Q. Okay.  When you went into this storage building earlier this year, tell the jury what you observed and in what fashion.

[Appellant objects to the relevance, and the objection is overruled.]

A. We observed that a window had been broken out, and so we went in to see what was still there.  And we went in and then my husband decided that we were going to clean it out so that we could move one of the storage buildings.

There is no reference in connection with either of these objections to the luggage in question or to its contents.  

The third objection was a little more on point.  The question was, “Okay.  And what is it that you discovered?  Physically what did you see?”  Appellant objected on the grounds of relevance, and the objection was overruled.  Diaz testified, “We discovered a black luggage bag that had clothes in there.”  That was the last relevance objection Appellant lodged.  At no time did Appellant lodge an objection to the prejudicial value of the testimony.  After the last objection, Diaz continued to testify about the black bag.  She described where it was hidden.  She described the bag in detail.  She described its contents in detail.  There was no further objection until Appellant objected that a question was leading, and that objection was also overruled.  Diaz continued to describe the contents of the bag without objection.  Appellant then began to ask Diaz questions about the contents of the bag.

Because Appellant did not object to each question regarding the bag and its contents or request a running objection and obtain a ruling, Appellant has not preserved either the issue of relevance or the issue of prejudice for appellate review.  We overrule Appellant’s first and second points.

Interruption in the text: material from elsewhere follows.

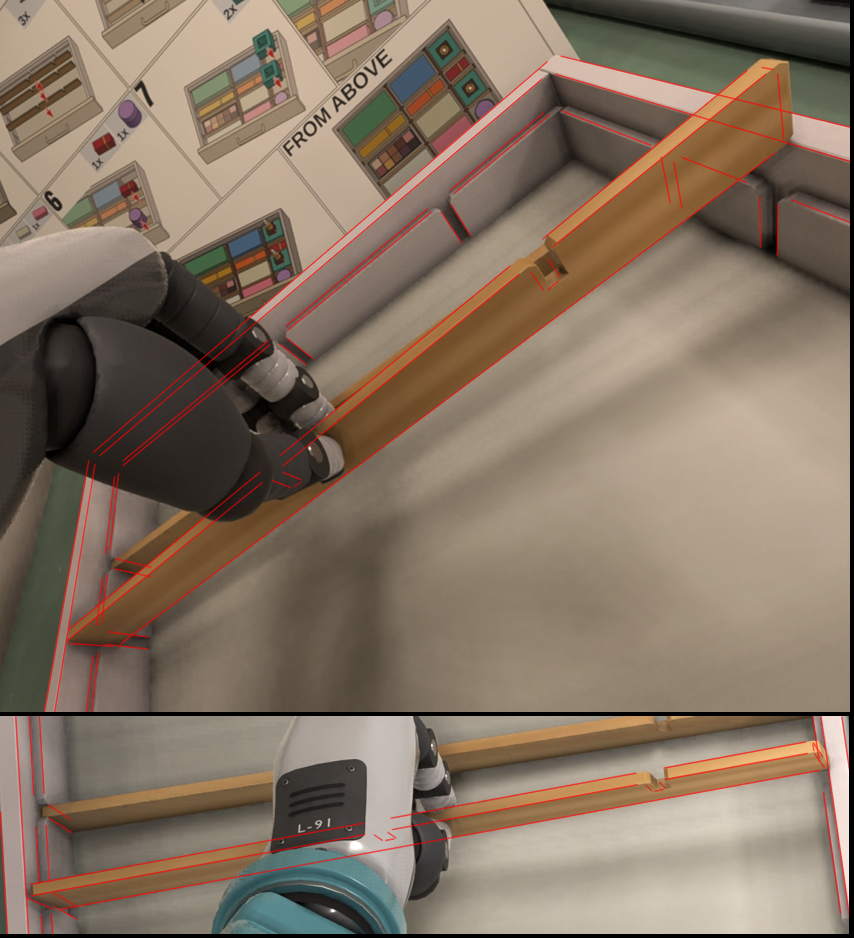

In Appellant’s third point, he argues that if we do not consider the improperly admitted evidence, then the remaining evidence is factually insufficient to support his conviction.  Appellant does not otherwise challenge the sufficiency of the evidence.  We note that this court has already held,

In reviewing the factual sufficiency of the evidence to support a conviction, we are to view all the evidence in a neutral light, favoring neither party.  Relying on the Texas Court of Criminal Appeals rationale in 
Moff
, . . . as well as the holdings of our sister courts in Houston and Amarillo, we hold that “all the evidence” means all admitted evidence, even evidence improperly admitted.
(footnote: 8)

Because Appellant does not otherwise argue that the evidence is factually insufficient, and we have not held the challenged evidence inadmissible, we do not reach the merits of his third point. 

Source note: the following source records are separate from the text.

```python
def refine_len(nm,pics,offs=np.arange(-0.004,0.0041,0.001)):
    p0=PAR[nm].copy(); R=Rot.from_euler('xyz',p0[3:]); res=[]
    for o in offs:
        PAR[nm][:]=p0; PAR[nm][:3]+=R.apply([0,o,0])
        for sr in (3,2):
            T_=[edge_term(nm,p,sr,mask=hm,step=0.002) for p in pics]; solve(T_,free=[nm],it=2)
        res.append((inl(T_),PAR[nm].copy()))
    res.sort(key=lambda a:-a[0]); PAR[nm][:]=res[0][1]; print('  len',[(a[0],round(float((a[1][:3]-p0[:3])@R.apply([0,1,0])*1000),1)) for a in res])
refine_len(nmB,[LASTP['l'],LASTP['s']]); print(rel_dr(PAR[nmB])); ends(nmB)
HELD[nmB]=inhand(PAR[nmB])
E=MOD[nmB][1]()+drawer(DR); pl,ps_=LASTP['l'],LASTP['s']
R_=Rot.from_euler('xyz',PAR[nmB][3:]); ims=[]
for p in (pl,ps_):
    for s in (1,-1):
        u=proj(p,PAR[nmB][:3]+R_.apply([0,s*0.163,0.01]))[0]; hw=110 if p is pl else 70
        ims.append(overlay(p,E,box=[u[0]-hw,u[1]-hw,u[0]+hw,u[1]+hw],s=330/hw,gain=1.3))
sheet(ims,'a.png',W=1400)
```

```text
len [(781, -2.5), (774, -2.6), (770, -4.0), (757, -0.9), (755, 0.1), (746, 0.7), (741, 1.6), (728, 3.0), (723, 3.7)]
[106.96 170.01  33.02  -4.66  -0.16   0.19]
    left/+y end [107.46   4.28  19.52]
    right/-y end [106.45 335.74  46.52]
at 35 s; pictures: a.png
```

Having overruled Appellant’s dispositive points, we affirm the trial court’s judgment.

LEE ANN DAUPHINOT

JUSTICE

PANEL:  DAUPHINOT, MCCOY, and MEIER, JJ.

DO NOT PUBLISH

Tex. R. App. P. 47.2(b)

DELIVERED:  October 1, 2009

FOOTNOTES
1:See 
Tex. R. App. P. 47.4.

2:Tex. R. App. P. 33.1(a)(1); 
Mosley v. State
, 983 S.W.2d 249, 265 (Tex. Crim. App. 1998) (op. on reh’g), 
cert. denied, 
526 U.S. 1070 (1999).

3:Tex. R. App. P
.
 33.1(a)(2); 
Mendez v. State
, 138 S.W.3d 334, 341 (Tex. Crim. App. 2004).

4:Archie v. State,
 221 S.W.3d 695, 698 (Tex. Crim. App. 2007); 
Jones v. State,
 942 S.W.2d 1, 2 n.1 (Tex. Crim. App. 1997).

5:Fuentes v. State
, 991 S.W.2d 267, 273 (Tex. Crim. App.), 
cert. denied,
 528 U.S. 1026 (1999); 
Ethington v. State
, 819 S.W.2d 854, 858–59 (Tex. Crim. App. 1991).

6:Leday v. State
, 983 S.W.2d 713, 718 (Tex. Crim. App. 1998); 
Johnson
 
v. State
, 803 S.W.2d 272, 291 (Tex. Crim. App. 1990), 
cert. denied
, 501 U.S. 1259 (1991),
 overruled on other grounds by Heitman v. State
, 815 S.W.2d 681 (Tex. Crim. App. 1991).  

7:Leday
, 983 S.W.2d at 718.

8:Klein v. State
, 191 S.W.3d 766, 775 (Tex. App.—Fort Worth 2006) (citations omitted), 
rev’d on other grounds
, 273 S.W.3d 297 (Tex. Crim. App. 2008).